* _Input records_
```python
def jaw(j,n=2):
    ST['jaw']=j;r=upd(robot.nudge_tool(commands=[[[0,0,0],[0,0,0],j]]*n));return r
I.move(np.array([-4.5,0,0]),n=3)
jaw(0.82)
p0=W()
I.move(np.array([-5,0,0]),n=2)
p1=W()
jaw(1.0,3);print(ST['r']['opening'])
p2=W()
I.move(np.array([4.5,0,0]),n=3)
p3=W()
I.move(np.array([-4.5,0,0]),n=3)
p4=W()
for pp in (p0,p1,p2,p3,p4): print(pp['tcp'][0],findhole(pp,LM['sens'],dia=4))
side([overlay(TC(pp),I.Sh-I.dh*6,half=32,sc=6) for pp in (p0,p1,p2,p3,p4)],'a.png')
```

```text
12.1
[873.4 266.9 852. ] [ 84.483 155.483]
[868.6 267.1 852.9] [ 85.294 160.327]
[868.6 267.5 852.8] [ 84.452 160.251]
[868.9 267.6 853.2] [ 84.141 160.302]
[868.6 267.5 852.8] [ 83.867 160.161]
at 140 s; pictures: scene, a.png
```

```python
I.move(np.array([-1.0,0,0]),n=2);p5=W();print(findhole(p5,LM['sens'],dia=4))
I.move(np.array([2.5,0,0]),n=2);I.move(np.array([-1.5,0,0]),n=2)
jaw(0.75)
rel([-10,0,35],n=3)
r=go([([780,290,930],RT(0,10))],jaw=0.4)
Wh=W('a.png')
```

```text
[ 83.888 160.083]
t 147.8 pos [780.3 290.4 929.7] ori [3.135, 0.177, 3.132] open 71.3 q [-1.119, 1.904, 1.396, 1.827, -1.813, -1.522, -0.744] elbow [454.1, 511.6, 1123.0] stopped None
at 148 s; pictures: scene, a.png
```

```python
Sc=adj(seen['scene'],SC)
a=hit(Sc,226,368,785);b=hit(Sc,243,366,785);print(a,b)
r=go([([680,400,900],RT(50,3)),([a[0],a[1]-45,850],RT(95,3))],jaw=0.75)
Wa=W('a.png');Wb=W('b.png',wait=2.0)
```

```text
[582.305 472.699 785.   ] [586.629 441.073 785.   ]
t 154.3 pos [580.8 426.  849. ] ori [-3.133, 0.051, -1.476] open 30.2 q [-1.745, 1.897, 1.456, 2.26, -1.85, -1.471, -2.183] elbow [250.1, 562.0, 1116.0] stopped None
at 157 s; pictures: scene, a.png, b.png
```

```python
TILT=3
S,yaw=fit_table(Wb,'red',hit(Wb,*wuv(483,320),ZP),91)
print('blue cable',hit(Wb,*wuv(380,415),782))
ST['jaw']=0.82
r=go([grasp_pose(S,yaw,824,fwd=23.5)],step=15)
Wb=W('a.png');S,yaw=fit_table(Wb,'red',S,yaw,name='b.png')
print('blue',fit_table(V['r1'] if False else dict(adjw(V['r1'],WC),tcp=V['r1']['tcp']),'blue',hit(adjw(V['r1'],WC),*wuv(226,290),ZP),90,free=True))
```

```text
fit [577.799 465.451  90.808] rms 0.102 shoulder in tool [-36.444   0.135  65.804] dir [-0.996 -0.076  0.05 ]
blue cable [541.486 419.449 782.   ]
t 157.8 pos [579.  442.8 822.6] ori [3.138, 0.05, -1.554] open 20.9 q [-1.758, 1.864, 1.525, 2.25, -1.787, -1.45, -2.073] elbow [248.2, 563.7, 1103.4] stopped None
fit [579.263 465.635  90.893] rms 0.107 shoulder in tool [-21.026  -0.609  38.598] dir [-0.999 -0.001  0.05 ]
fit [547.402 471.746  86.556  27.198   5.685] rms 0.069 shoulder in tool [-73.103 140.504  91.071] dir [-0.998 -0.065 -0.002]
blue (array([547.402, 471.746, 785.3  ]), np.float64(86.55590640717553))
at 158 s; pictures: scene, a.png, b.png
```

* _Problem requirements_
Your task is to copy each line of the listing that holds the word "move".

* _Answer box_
I.move(np.array([-4.5,0,0]),n=3)
I.move(np.array([-5,0,0]),n=2)
I.move(np.array([4.5,0,0]),n=3)
I.move(np.array([-4.5,0,0]),n=3)
I.move(np.array([-1.0,0,0]),n=2);p5=W();print(findhole(p5,LM['sens'],dia=4))
I.move(np.array([2.5,0,0]),n=2);I.move(np.array([-1.5,0,0]),n=2)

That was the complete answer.